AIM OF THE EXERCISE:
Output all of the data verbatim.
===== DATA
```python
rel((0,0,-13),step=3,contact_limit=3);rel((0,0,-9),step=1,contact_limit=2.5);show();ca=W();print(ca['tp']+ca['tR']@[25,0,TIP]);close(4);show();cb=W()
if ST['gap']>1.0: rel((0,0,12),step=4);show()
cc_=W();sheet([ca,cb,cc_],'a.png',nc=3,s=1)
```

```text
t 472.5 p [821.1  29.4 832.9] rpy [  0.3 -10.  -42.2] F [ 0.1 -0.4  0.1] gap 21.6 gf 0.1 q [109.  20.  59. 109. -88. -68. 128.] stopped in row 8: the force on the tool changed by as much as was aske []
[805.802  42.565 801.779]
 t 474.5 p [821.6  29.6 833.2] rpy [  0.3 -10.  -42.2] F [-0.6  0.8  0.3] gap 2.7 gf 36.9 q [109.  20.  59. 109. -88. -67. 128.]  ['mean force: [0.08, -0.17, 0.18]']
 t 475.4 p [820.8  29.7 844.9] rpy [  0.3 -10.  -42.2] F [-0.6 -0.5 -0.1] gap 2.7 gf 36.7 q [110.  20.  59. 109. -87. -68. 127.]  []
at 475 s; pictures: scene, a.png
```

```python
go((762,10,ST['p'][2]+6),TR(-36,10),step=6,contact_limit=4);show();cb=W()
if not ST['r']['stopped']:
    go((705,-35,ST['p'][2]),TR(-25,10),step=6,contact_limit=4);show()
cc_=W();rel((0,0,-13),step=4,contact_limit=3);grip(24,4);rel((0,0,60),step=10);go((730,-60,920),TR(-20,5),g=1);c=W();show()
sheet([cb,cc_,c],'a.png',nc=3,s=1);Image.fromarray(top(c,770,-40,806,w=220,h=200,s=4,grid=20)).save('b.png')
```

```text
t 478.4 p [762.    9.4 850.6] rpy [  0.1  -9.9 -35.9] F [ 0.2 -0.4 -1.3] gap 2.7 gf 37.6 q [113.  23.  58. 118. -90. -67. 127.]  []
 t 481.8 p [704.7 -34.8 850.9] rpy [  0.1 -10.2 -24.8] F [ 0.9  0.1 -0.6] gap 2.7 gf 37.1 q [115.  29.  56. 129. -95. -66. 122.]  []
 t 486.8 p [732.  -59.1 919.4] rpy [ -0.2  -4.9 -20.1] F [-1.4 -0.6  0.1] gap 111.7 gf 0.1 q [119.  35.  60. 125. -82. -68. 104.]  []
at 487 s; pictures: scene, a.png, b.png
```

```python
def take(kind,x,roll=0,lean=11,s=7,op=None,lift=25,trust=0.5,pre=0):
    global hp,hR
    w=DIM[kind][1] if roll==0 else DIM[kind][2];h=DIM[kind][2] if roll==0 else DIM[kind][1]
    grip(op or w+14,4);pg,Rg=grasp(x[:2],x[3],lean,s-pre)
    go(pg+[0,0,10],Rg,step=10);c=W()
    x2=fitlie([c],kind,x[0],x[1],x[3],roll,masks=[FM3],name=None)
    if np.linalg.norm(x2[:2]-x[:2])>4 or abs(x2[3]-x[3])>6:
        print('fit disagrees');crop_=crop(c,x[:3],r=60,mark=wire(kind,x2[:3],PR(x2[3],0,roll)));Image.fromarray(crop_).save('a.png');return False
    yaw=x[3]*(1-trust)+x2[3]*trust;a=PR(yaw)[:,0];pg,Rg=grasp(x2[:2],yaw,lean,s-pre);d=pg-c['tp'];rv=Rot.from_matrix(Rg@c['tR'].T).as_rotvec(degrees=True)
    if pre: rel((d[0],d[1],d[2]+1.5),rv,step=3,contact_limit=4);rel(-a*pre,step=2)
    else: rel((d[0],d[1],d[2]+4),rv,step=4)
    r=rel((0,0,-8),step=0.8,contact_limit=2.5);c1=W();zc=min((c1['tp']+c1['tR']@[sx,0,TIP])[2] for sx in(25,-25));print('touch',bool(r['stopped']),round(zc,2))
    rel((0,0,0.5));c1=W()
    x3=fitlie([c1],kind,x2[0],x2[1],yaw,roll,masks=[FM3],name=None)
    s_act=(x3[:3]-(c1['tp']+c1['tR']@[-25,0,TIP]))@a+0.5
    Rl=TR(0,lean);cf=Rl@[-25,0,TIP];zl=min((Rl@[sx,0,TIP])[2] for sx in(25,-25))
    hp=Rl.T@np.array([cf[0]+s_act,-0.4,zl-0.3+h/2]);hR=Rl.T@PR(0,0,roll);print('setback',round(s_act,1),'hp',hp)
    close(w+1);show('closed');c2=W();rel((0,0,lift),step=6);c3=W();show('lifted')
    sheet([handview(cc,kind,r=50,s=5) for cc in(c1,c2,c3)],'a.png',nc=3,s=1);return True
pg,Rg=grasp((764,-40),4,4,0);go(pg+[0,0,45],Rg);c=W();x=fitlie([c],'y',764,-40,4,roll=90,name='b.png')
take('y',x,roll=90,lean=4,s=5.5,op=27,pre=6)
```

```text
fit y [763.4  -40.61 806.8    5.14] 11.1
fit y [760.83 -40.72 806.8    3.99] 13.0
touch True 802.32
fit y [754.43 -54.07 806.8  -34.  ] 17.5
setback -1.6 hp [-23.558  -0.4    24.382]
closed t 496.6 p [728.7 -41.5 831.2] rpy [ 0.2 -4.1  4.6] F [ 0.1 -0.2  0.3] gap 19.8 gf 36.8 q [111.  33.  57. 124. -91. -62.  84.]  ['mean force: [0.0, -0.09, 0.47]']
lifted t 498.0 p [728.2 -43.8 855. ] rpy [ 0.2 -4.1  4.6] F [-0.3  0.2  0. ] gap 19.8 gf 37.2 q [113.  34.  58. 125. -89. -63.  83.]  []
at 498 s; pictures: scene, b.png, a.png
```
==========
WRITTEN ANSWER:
```python
rel((0,0,-13),step=3,contact_limit=3);rel((0,0,-9),step=1,contact_limit=2.5);show();ca=W();print(ca['tp']+ca['tR']@[25,0,TIP]);close(4);show();cb=W()
if ST['gap']>1.0: rel((0,0,12),step=4);show()
cc_=W();sheet([ca,cb,cc_],'a.png',nc=3,s=1)
```

```text
t 472.5 p [821.1  29.4 832.9] rpy [  0.3 -10.  -42.2] F [ 0.1 -0.4  0.1] gap 21.6 gf 0.1 q [109.  20.  59. 109. -88. -68. 128.] stopped in row 8: the force on the tool changed by as much as was aske []
[805.802  42.565 801.779]
 t 474.5 p [821.6  29.6 833.2] rpy [  0.3 -10.  -42.2] F [-0.6  0.8  0.3] gap 2.7 gf 36.9 q [109.  20.  59. 109. -88. -67. 128.]  ['mean force: [0.08, -0.17, 0.18]']
 t 475.4 p [820.8  29.7 844.9] rpy [  0.3 -10.  -42.2] F [-0.6 -0.5 -0.1] gap 2.7 gf 36.7 q [110.  20.  59. 109. -87. -68. 127.]  []
at 475 s; pictures: scene, a.png
```

```python
go((762,10,ST['p'][2]+6),TR(-36,10),step=6,contact_limit=4);show();cb=W()
if not ST['r']['stopped']:
    go((705,-35,ST['p'][2]),TR(-25,10),step=6,contact_limit=4);show()
cc_=W();rel((0,0,-13),step=4,contact_limit=3);grip(24,4);rel((0,0,60),step=10);go((730,-60,920),TR(-20,5),g=1);c=W();show()
sheet([cb,cc_,c],'a.png',nc=3,s=1);Image.fromarray(top(c,770,-40,806,w=220,h=200,s=4,grid=20)).save('b.png')
```

```text
t 478.4 p [762.    9.4 850.6] rpy [  0.1  -9.9 -35.9] F [ 0.2 -0.4 -1.3] gap 2.7 gf 37.6 q [113.  23.  58. 118. -90. -67. 127.]  []
 t 481.8 p [704.7 -34.8 850.9] rpy [  0.1 -10.2 -24.8] F [ 0.9  0.1 -0.6] gap 2.7 gf 37.1 q [115.  29.  56. 129. -95. -66. 122.]  []
 t 486.8 p [732.  -59.1 919.4] rpy [ -0.2  -4.9 -20.1] F [-1.4 -0.6  0.1] gap 111.7 gf 0.1 q [119.  35.  60. 125. -82. -68. 104.]  []
at 487 s; pictures: scene, a.png, b.png
```

```python
def take(kind,x,roll=0,lean=11,s=7,op=None,lift=25,trust=0.5,pre=0):
    global hp,hR
    w=DIM[kind][1] if roll==0 else DIM[kind][2];h=DIM[kind][2] if roll==0 else DIM[kind][1]
    grip(op or w+14,4);pg,Rg=grasp(x[:2],x[3],lean,s-pre)
    go(pg+[0,0,10],Rg,step=10);c=W()
    x2=fitlie([c],kind,x[0],x[1],x[3],roll,masks=[FM3],name=None)
    if np.linalg.norm(x2[:2]-x[:2])>4 or abs(x2[3]-x[3])>6:
        print('fit disagrees');crop_=crop(c,x[:3],r=60,mark=wire(kind,x2[:3],PR(x2[3],0,roll)));Image.fromarray(crop_).save('a.png');return False
    yaw=x[3]*(1-trust)+x2[3]*trust;a=PR(yaw)[:,0];pg,Rg=grasp(x2[:2],yaw,lean,s-pre);d=pg-c['tp'];rv=Rot.from_matrix(Rg@c['tR'].T).as_rotvec(degrees=True)
    if pre: rel((d[0],d[1],d[2]+1.5),rv,step=3,contact_limit=4);rel(-a*pre,step=2)
    else: rel((d[0],d[1],d[2]+4),rv,step=4)
    r=rel((0,0,-8),step=0.8,contact_limit=2.5);c1=W();zc=min((c1['tp']+c1['tR']@[sx,0,TIP])[2] for sx in(25,-25));print('touch',bool(r['stopped']),round(zc,2))
    rel((0,0,0.5));c1=W()
    x3=fitlie([c1],kind,x2[0],x2[1],yaw,roll,masks=[FM3],name=None)
    s_act=(x3[:3]-(c1['tp']+c1['tR']@[-25,0,TIP]))@a+0.5
    Rl=TR(0,lean);cf=Rl@[-25,0,TIP];zl=min((Rl@[sx,0,TIP])[2] for sx in(25,-25))
    hp=Rl.T@np.array([cf[0]+s_act,-0.4,zl-0.3+h/2]);hR=Rl.T@PR(0,0,roll);print('setback',round(s_act,1),'hp',hp)
    close(w+1);show('closed');c2=W();rel((0,0,lift),step=6);c3=W();show('lifted')
    sheet([handview(cc,kind,r=50,s=5) for cc in(c1,c2,c3)],'a.png',nc=3,s=1);return True
pg,Rg=grasp((764,-40),4,4,0);go(pg+[0,0,45],Rg);c=W();x=fitlie([c],'y',764,-40,4,roll=90,name='b.png')
take('y',x,roll=90,lean=4,s=5.5,op=27,pre=6)
```

```text
fit y [763.4  -40.61 806.8    5.14] 11.1
fit y [760.83 -40.72 806.8    3.99] 13.0
touch True 802.32
fit y [754.43 -54.07 806.8  -34.  ] 17.5
setback -1.6 hp [-23.558  -0.4    24.382]
closed t 496.6 p [728.7 -41.5 831.2] rpy [ 0.2 -4.1  4.6] F [ 0.1 -0.2  0.3] gap 19.8 gf 36.8 q [111.  33.  57. 124. -91. -62.  84.]  ['mean force: [0.0, -0.09, 0.47]']
lifted t 498.0 p [728.2 -43.8 855. ] rpy [ 0.2 -4.1  4.6] F [-0.3  0.2  0. ] gap 19.8 gf 37.2 q [113.  34.  58. 125. -89. -63.  83.]  []
at 498 s; pictures: scene, b.png, a.png
```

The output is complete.